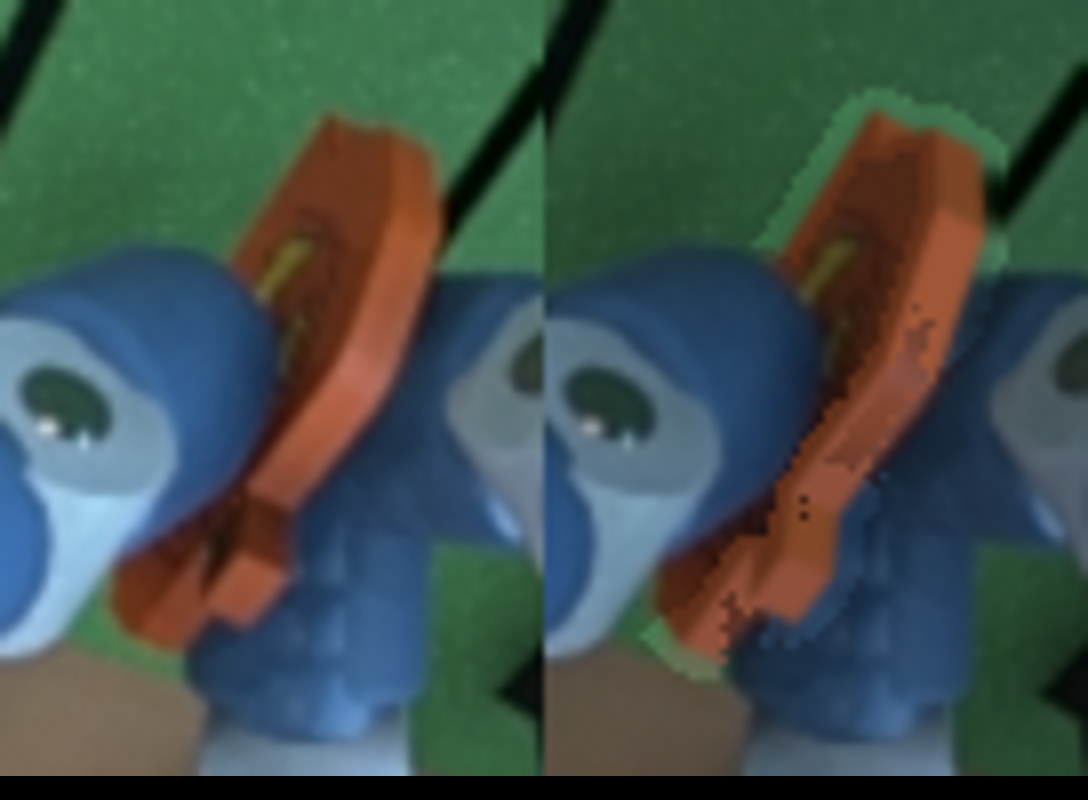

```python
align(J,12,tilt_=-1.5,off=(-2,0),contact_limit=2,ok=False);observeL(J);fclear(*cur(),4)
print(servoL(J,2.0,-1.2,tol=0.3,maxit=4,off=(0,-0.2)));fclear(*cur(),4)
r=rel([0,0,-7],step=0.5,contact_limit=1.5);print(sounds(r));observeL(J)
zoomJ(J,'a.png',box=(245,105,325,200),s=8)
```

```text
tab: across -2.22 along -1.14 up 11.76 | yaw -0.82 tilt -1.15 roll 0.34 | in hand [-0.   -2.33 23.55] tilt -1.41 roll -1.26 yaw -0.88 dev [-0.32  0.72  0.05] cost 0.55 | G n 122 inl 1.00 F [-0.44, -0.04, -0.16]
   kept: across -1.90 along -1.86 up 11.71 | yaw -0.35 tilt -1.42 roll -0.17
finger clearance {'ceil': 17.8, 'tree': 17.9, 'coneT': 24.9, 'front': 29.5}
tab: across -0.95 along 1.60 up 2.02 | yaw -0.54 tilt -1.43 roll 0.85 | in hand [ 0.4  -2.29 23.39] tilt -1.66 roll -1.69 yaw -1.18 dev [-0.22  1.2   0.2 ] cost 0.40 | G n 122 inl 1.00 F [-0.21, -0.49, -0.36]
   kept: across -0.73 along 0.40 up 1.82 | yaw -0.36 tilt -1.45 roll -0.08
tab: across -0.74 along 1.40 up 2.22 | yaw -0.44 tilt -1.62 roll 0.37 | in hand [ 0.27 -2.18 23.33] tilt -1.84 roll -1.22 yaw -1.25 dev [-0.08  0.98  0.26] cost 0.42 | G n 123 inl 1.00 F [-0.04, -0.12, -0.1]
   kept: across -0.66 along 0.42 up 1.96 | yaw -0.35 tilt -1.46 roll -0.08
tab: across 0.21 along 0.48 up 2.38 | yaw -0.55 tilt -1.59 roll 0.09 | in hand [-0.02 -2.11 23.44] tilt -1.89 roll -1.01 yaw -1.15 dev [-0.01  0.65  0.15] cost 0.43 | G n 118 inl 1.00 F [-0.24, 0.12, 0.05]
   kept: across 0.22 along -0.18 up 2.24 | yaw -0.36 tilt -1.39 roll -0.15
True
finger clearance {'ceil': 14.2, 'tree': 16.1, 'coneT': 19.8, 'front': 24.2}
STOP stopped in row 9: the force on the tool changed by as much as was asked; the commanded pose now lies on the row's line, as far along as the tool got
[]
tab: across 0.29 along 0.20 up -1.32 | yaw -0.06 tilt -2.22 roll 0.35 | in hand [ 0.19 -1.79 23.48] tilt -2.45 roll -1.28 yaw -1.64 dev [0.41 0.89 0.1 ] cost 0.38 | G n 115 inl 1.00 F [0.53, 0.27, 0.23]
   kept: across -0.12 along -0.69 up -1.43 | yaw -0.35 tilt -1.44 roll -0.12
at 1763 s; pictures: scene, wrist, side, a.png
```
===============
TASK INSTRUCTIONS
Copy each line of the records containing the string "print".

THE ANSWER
print(servoL(J,2.0,-1.2,tol=0.3,maxit=4,off=(0,-0.2)));fclear(*cur(),4)
r=rel([0,0,-7],step=0.5,contact_limit=1.5);print(sounds(r));observeL(J)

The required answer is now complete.